Alex avait eu raison. Ils pouvaient entendre un subtil staccato, à peine audible, qui se confondait avec les claquements secs et lointains du tonnerre. Des coups de feu, sans aucun doute. Don Hammond, qui se trou­vait à ses côtés, mais dont il distinguait à peine la sil­houette, hocha la tête et fit un signe de la main en dressant deux doigts - 2 kilomètres - tout en pointant la piste. Oui, pensa Alex avec fierté. Oui ! C'est bien pour cela que je me suis engagé dans le Régiment. C'est ce que j'aimerais faire aussi longtemps qu'ils m'en laisseront la possibilité.
Il grimaça en direction du sergent, plutôt nerveux, et jeta un regard circulaire aux quatre autres membres de la patrouille Zoulou Trois Six qui se confondaient avec la végétation humide. Ricky Sutton, le responsable des transmissions, se trouvait juste derrière lui. Âgé de 23 ans seulement, le visage anguleux, Sutton était le plus jeune et le moins expérimenté de son équipe. Stan Clayton, un ancien caporal bien connu pour son verbiage incessant et son accent cockney, était chargé de couvrir les arrières du jeunot. Le caporal Lance Wilford et le caporal-chef Jimmy «Dog» Kenilworth se trouvaient de l'autre côté de la clairière, couchés par terre comme des ombres.
Tous les hommes étaient vêtus d'un treillis de jungle poisseux d'humidité et d'un gilet de combat ; les bords de leurs chapeaux de brousse laissaient deviner leurs visages noircis à la crème de camouflage. Ils étaient tous armés d'un fusil-mitrailleur M16 modèle 203, ainsi que d'une machette qui pendait à leur ceinture. Ils avaient tous une boussole attachée à leur poignet ou à leur fusil.
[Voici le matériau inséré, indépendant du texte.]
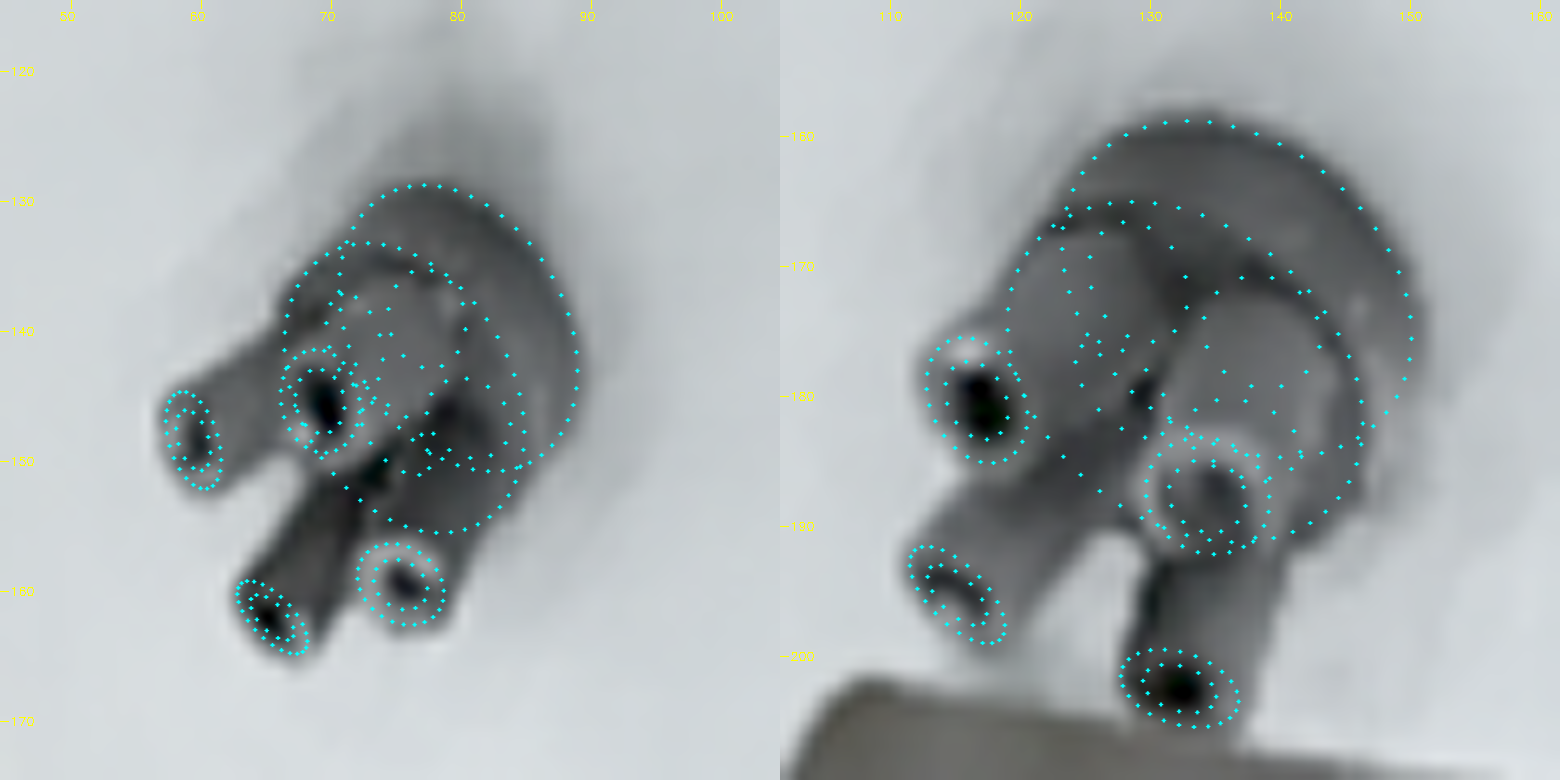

Sur un signe de Don Hammond, tous les membres de la patrouille déposèrent en silence leurs lourds sacs à dos et les dissimulèrent. Cela n'empêcha pas les moustiques de continuer à leur tournoyer autour pour se poser sur leurs mains ou sur leurs visages à la moindre occasion. Plusieurs hommes avaient même des sangsues visibles sur leurs cous ou sur leurs poi­gnets et Alex estimait qu'il devait en avoir une bonne demi-douzaine collée sous sa chemise détrempée, voire sous son pantalon de treillis.
Tout en rampant dans l'épaisse végétation, Hammond réussit à déployer l'antenne de la radio satellite et communiqua au campement de base du SAS, situé à Freetown, la position de la patrouille ainsi que la direction d'où venaient les coups de feu qu'ils avaient entendus. À l'issue de la transmission radio, Alex reprit la tête de la patrouille. Il fit signe aux autres membres de repartir et mit le cap en direction des détonations lointaines.
C'est cela, pensa-t-il. Ce doit être cela. Et il adressa une prière silencieuse aux dieux de la guerre. À 35 ans, en tant qu'officier issu du rang, il savait qu'il n'avait plus toutes les cartes en main. Les officiers du SAS étaient généralement affectés à des tâches de pla­nification tandis que le travail de terrain était assumé par les hommes du rang. Contre toute attente, et bien qu'il fût officier, Alex avait été autorisé à participer à une dernière mission sur le terrain.